When the Pilgrims settled New England, the people of the British Isles celebrated Harvest Home in late September — a harvest festival accompanied by a feast, dancing, and decorations. It was this celebration that the Pilgrims would have celebrated in the fall of 1621, and to which they introduced the Wampanoags.

But the Pilgrims and their native friends may or may not have eaten turkey at this “first Thanksgiving.” Edward Winslow records that Governor William Bradford sent four men “fowling.” Wild turkeys may have been one of the fowls they brought back…but unless some pilgrim’s long-lost diary is one day discovered we’ll never know.

The Food Timeline has documented a chronological list of Thanksgiving mentions, giving us a sense of how people viewed the holiday and what they ate.

During the colonial period, Thanksgiving remained strictly a New England tradition. For instance, as late as 1779, Juliana Smith wrote to her cousin that members of a Livingston family “had never seen a Thanksgiving dinner before, having been used to keep Christmas Day instead,” as was the custom in New York.

Until late in the 19th century, it appears turkey remained no more prominent than at Christmas — just one of several types of meat on the menu. For instance, the scrumptious menu Smith described mentions turkey as one of several types of meat served. In 1817, a bill of fare for a Connecticut Thanksgiving included 50,000 geese, 65,000 chickens, 5,500 turkeys, and 2,000 ducks.

In 1836, the New-Bedford Mercury described the holiday as “the crisis of a turkey’s life.” But the same could have also been said of many other animals during Thanksgiving. Before the Civil War — while the holiday remained largely limited to New Englanders and their diaspora in the Midwest — turkey appeared along with duck, goose, chicken, pork, venison, and a plethora of other meats.

Sarah Josepha Hale, author of the children’s poem “Mary Had A Little Lamb,” lobbied state governors to make Thanksgiving a state holiday, hoping desperately that it would unite a nation tearing itself apart between the north and south. In 1863, she wrote both President Abraham Lincoln and Secretary of State William Seward, asking them to make the holiday “permanently, an American custom and institution.”

Although many non-New Englanders had started celebrating some form of Thanksgiving before Lincoln obliged, according to The Food Timeline, turkey did not become the staple meat of the holiday meal until after the war.

Finally, in 1886, The Kansas Home Cook-Book’s “Thanksgiving Dinner” describes the turkey as “the central theme, the point of clustering interests.”

Other meats do not disappear, but their variety sharply decreases in the late 19th century. Baked ham and chicken remain, but they appear more as side meats to the main course of roast turkey.

The commercialization of the holiday — coupled with the increase in chain grocery stores in the 20th century — solidified turkey as the meat to buy on the eve of Thanksgiving.

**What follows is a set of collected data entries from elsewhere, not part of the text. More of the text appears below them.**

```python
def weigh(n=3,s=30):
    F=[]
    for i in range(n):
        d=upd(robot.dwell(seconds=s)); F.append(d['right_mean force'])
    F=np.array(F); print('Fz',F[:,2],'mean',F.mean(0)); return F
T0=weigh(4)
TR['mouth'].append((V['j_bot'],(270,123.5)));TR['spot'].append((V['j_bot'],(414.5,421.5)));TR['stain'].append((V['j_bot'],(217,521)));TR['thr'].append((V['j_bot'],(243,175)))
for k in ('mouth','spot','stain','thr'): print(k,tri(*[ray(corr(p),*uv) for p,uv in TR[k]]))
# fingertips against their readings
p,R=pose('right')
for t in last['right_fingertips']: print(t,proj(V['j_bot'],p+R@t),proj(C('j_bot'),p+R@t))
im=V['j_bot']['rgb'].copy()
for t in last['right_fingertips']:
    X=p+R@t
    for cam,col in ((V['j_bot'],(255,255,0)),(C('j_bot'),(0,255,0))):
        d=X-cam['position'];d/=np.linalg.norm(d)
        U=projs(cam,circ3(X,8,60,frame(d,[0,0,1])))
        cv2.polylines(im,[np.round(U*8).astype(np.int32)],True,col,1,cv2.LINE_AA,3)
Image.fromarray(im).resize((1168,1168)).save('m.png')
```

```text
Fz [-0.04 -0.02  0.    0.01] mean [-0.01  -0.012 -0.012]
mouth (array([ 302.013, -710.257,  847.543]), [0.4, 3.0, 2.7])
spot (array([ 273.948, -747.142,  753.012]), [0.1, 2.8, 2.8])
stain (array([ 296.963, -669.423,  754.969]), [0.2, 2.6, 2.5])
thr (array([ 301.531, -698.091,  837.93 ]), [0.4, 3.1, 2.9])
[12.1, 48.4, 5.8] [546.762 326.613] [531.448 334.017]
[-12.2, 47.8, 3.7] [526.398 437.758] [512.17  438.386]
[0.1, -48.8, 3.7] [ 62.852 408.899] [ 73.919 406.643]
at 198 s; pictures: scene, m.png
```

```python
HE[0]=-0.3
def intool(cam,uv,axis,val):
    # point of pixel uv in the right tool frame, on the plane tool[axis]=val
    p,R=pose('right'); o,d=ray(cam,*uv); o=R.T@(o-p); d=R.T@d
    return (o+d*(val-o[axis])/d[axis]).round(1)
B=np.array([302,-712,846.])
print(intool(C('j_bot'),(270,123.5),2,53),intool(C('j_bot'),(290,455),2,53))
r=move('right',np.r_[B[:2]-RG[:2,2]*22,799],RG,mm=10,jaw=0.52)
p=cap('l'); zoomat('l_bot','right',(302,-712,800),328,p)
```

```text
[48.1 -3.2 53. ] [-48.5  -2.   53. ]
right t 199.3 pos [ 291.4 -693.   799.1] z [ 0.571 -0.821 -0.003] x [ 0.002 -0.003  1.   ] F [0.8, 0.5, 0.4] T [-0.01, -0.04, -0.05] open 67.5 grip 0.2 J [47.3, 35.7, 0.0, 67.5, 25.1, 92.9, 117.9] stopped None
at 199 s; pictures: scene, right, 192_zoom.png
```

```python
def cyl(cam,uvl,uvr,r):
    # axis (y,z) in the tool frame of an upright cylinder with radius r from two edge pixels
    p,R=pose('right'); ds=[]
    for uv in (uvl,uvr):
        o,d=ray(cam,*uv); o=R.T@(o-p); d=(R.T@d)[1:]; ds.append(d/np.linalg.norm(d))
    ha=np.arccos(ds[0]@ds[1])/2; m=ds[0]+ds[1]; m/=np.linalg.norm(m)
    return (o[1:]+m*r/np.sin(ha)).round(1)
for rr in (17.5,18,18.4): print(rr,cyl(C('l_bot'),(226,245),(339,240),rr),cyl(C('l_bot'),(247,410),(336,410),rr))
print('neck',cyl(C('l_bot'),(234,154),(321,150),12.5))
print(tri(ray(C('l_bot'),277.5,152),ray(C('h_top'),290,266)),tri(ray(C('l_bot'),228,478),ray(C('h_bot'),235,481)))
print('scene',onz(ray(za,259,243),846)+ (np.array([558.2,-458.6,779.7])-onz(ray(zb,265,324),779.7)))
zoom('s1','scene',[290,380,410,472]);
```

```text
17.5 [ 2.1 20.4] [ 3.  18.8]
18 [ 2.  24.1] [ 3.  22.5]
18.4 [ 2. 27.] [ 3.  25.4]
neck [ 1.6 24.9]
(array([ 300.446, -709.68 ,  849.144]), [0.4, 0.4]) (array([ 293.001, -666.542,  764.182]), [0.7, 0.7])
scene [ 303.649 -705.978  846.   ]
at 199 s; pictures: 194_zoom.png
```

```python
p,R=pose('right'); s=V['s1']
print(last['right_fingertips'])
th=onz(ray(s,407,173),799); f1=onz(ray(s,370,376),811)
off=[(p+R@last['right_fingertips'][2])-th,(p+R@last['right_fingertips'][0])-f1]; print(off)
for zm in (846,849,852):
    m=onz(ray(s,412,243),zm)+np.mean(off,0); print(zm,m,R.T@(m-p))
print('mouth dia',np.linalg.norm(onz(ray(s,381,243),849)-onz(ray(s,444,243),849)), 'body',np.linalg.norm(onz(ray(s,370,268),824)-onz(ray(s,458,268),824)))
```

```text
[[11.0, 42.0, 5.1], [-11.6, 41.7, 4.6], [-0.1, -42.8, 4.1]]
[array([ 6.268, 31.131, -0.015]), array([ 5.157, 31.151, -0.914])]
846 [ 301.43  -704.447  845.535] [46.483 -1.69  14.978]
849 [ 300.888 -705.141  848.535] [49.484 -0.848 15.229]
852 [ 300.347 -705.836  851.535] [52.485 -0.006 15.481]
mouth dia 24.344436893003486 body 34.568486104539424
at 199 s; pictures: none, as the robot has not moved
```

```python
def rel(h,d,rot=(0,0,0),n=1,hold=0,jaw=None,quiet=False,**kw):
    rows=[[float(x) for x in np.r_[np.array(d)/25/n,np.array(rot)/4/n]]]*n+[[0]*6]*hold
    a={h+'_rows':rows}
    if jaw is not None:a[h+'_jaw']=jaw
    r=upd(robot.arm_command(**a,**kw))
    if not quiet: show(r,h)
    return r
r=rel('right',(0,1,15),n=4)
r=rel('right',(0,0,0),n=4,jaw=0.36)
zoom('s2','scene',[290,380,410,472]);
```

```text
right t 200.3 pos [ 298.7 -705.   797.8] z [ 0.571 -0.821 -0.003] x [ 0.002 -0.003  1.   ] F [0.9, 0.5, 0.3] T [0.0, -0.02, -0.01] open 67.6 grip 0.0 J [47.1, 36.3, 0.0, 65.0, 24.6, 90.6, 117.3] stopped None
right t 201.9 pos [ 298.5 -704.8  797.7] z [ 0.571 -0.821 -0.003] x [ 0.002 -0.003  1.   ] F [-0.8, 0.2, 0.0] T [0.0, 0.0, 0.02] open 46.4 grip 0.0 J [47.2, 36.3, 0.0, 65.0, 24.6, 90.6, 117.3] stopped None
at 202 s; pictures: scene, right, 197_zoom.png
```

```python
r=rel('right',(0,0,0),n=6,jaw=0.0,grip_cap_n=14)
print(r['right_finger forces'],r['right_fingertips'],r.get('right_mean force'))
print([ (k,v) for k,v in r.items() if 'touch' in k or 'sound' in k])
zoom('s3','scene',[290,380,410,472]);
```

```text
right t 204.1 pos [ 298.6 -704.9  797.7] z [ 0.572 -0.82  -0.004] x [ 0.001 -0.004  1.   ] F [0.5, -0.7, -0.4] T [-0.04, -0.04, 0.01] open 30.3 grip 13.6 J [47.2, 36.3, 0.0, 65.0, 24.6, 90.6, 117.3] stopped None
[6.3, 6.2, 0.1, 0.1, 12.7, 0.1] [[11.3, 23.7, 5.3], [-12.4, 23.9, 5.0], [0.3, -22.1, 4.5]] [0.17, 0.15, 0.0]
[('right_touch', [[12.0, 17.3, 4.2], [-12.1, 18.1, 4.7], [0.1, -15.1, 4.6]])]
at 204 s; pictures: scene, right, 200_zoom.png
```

What started as a regional holiday in the New England colonies spread to the Midwest as New Englanders fanned out across those states in the late 18th and early 19th centuries. Although it would be another hundred years before every region of the nation accepted the holiday as its own, the unifying coming-home celebration had by then narrowed down the meal’s main course to one fowl, making the meal nationally unique.

Although each region has added its own dishes to the national feast, the turkey unifies a nation of 320 million like no other on Thanksgiving Day. This culinary unity, though, like the national character of the holiday itself, has existed less than half of Thanksgiving’s history.